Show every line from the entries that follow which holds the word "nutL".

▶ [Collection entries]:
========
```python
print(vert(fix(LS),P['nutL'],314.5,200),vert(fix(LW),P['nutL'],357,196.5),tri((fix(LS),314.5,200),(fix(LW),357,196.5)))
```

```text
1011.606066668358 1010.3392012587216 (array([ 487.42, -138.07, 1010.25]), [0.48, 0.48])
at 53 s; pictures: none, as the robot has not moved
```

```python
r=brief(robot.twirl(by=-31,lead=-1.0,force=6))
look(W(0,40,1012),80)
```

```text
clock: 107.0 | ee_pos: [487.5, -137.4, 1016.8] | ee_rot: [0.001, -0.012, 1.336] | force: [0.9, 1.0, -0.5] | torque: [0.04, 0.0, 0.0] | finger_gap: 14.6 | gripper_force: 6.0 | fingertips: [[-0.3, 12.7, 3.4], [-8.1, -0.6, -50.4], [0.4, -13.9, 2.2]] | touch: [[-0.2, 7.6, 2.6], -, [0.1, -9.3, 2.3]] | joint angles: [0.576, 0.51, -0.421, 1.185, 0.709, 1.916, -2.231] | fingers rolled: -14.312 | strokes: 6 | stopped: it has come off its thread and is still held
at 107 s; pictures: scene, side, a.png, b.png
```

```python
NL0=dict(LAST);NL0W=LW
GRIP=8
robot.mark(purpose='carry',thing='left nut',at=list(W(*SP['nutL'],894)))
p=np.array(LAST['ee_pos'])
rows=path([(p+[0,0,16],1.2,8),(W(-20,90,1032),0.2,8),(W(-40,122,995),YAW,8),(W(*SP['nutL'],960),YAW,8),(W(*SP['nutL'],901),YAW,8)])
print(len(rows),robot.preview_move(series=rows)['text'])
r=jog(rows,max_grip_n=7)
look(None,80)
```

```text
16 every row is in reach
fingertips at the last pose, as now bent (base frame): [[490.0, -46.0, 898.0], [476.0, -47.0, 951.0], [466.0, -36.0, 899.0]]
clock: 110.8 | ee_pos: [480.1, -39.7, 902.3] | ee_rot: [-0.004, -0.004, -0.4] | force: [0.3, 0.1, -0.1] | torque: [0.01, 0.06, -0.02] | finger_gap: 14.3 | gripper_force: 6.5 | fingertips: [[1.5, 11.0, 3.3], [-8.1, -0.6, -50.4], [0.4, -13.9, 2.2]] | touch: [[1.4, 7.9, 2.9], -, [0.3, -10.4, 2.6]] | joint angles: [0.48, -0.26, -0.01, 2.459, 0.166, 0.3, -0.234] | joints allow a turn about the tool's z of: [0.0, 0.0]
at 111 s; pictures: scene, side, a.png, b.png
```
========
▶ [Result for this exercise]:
print(vert(fix(LS),P['nutL'],314.5,200),vert(fix(LW),P['nutL'],357,196.5),tri((fix(LS),314.5,200),(fix(LW),357,196.5)))
robot.mark(purpose='carry',thing='left nut',at=list(W(*SP['nutL'],894)))
rows=path([(p+[0,0,16],1.2,8),(W(-20,90,1032),0.2,8),(W(-40,122,995),YAW,8),(W(*SP['nutL'],960),YAW,8),(W(*SP['nutL'],901),YAW,8)])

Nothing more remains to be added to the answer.